Off-Camera Flash - Controlling The Direction Of Light
On-camera flash is very convenient. It’s simple to use especially when using it in Automatic mode, and it’s available at a moment’s notice to light up a dark scene. Without the flash, the high ISO settings you would be forced to use would degrade the quality of your pictures.
The solution to these problems is simple. Take the flash off the camera and use it to the side, behind the subject, or at some angle to the lens axis. This will immediately address the issues I’ve just mentioned. In addition, it adds artistry to the composition that makes all the difference in the world.
There are various methods for using off-camera flash. Some flash units have a socket to accept a PC cord that connects the camera to the flash. Although the cord can get in the way at times and its length limits the distance you can use to separate the camera from the flash, it can be convenient.
Like TV remotes, flash units can also be used wirelessly. Canon, for example, has a unit called the ST-E2 that will work with both Canon and Nikon cameras to trigger the remote flash wirelessly. It works on an infrared beam, and that means that the ST-E2, which sits in the camera’s hotshoe, must be able to “see” the flash to make it fire. A Pocket Wizard, on the other hand, works on a radio signal. Line-of-sight is no longer an issue, and that gives you far more creative potential. For example, the flash can be used as a backlight since the unit sitting in the camera’s hotshoe doesn’t have to see the unit connected to the flash.
Nikon uses the Commander mode to fire off-camera flash units. In the Custom Settings menu, you choose the Commander option, and then you can control one or more flash units off–camera. On some Nikon models, the built-in speedlite serves to trigger the flash units providing the light for your subject.
As an example, compare the lighting in the photo of the juvenile alligator (#4) with the way the Jackson’s chameleon is lit in (#3). In the picture of the gator, the light was positioned at a 90? angle to the lens axis in front of the reptile’s snout. The light skimmed the surface of the skin creating pronounced texture and amazing detail. We don’t see an unnatural dot of light in the eye, and the play of light and shadow is beautiful. There is a sense of dimension where we can see the contours of the animal’s head very clearly. By contrast, the chameleon photo doesn’t show any of the contours at all.
Now compare photos (#5 and #6). The picture of the two models was taken with an on-camera flash and it’s not bad.

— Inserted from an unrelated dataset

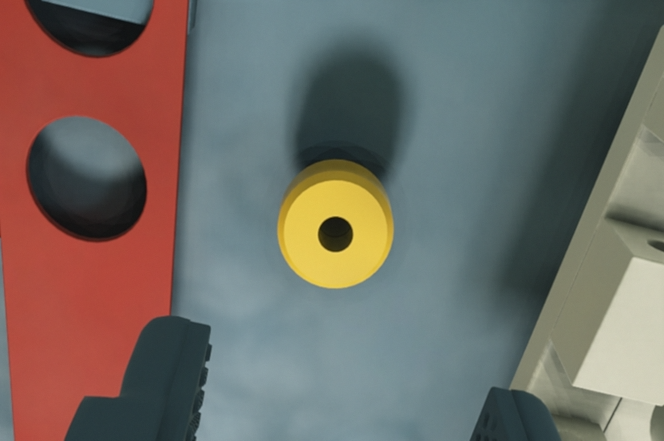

The color is good, I like the composition, and the background being darker than the subject works for me. However, the lighting on the two people is flat and commonplace. The picture of the model in blue and white, on the other hand, is dramatic. I had a friend hold the flash off to the side at about an 80? angle to the lens axis. The edge lighting separates the model from the sunrise background and gives this picture a great deal of dimension. This is one of my favorite pictures from Venice simply because of the side lighting. I fired the flash wirelessly with Canon’s ST-E2 wireless trigger.
I did the same thing with the model in (#7). In this case, my friend was elsewhere and I had no one to hold the flash for me. So I put my photo backpack on the ground and rested my flash against it, angled upward. The flash was about 45? to the lens axis. The texture in the gown is quite pronounced, and I also like the low angle from which the light was emanating.

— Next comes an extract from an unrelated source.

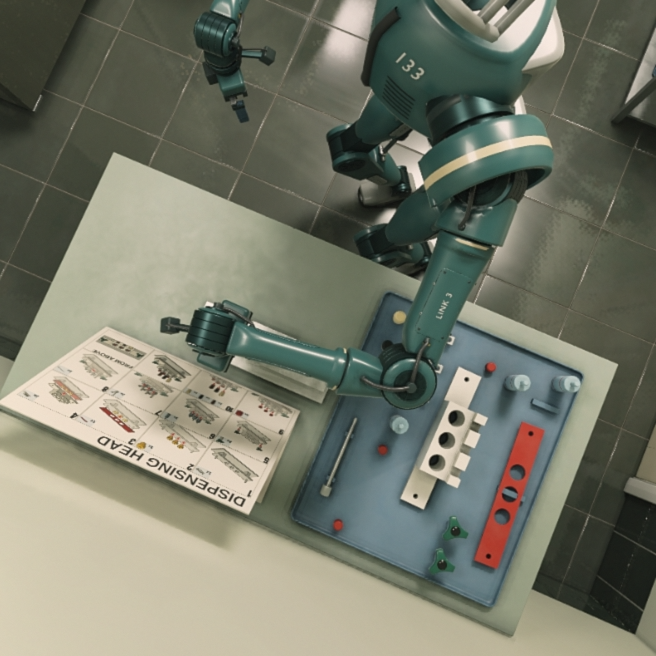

Exposing for this kind of situation takes a few moments to get right. If this were a fashion shoot where I had the entire set under my direction, I could take the time to use a hand-held meter and assess the exposure in the background versus the subject, I could pose the model perfectly, etc. In this case, however, there were other photographers shooting along side of me so I had to shoot fast. I would take a picture and examine the exposure throughout the image on the LCD monitor. To tweak the exposure on the model, I used the Flash Exposure Compensation dial on my flash. For the background exposure, I adjusted the Exposure Compensation feature on the camera, and that affected only the pre-sunrise ambient light. The flash had no effect on the ambient light at all.
A very different type of picture is (#8) where I used the shadow of one of the models as a design element. Note the side lighting on the masks. This elevates the picture from a snapshot to fine art.

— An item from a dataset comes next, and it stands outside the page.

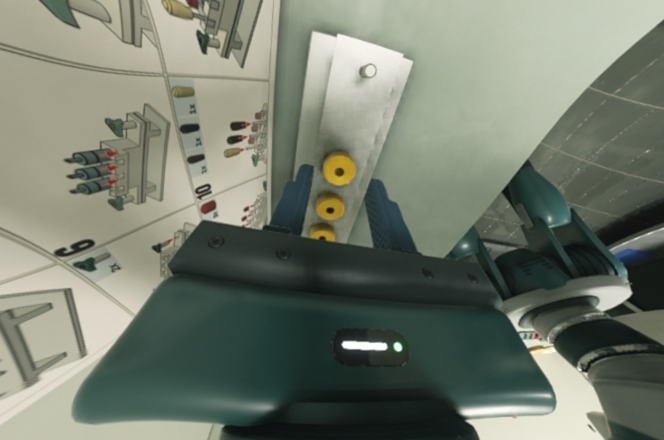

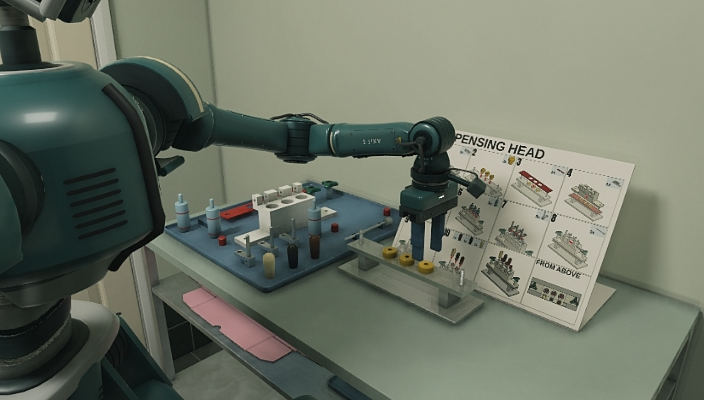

All kinds of images benefit from off-camera flash. When the weather is bad or you can’t venture out from the house, still life photography is a challenging and fun thing to try. I set up (#9) in the entry of my home and used off-camera flash at a 50? angle. To eliminate distracting elements in the background, I hung a piece of black velvet in the background. When in doubt, black serves as a rich and dramatic background behind virtually any type of subject. I triggered the flash with a Pocket Wizard because it gave me the flexibility to move anywhere in the room without being inhibited by the line-of-sight requirement of the ST-E2.
During my frog and reptile workshop, I usually use a ring flash (more about that later) on-camera, but when I photographed an albino red eye tree frog (#10) I changed my approach and dramatized the shot with side lighting. The background went dark due to the angle of the flash (I specifically didn’t want any light spilling on the background), and in this particular case it works because these frogs are nocturnal and a dark, or night, background is appropriate. This is how you would see them in nature.